For some forty years, from the late 1970s to the late 2010s, video stores were ubiquitous, vital spaces that shaped film culture, and re-defined the way we interacted with movies and each other. Today, video stores as physical spaces exist mainly in the past. For many, the only way to visit them now is through their onscreen depictions, commonly found in American films and television shows between the mid-1980s and the early 2010s. Alex Ross Perry’s Videoheaven retraces this history by thoughtfully piecing together footage of video stores from over a hundred titles—ranging from Hollywood blockbusters to low-budget B movies to arthouse films to television sitcoms—making it one of the most comprehensive surveys of this subject, expressed in the language of the medium itself.

The film is inspired by Daniel Herbert’s book, Videoland: Movie Culture at the American Video Store (2014). More precisely, the idea for Videoheaven came from Perry’s discussions with Herbert about making a documentary that expands on his unpublished writing about depictions of video stores onscreen. Structured in seven parts, the first half of the film reflects Herbert’s approach as an academic, and presents a largely empirical history of the industry. The viewer is introduced to how the earliest video stores flourished as one-of-a-kind, independent establishments in the 1980s with their idiosyncratic selections, but were overtaken by corporate retail chains with mass-market, family-friendly collections in the 1990s. The arrival of DVD at the end of that decade is seen to shift the business to general retail stores like Walmart, before streaming services wiped out video rental or sales in the early 2010s.

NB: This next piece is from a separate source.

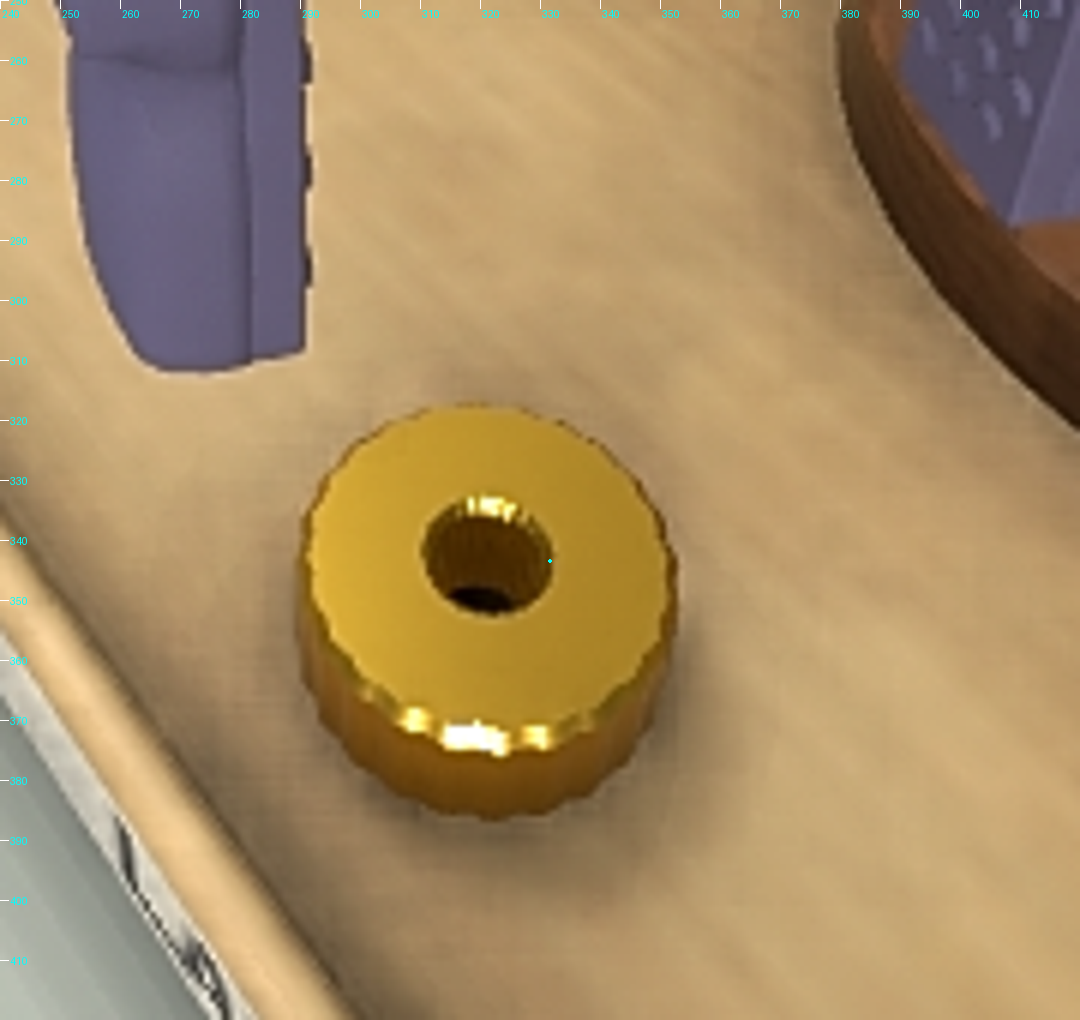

In the second half, the film strikes a more contemplative note as Perry, after a decade of studying the footage, offers his observations about why people eventually turned their backs on video stores, even when they were such a part of daily life. He attributes it to changing technology, but also examines the role of Hollywood in laying the groundwork for their disappearance. A labour of love ten years in the making, this essay film in which Maya Hawke narrates the story of an industry’s meteoric rise and fall, is a visual record of an important chapter in cinema and American society, and a must watch for the avid cinephile.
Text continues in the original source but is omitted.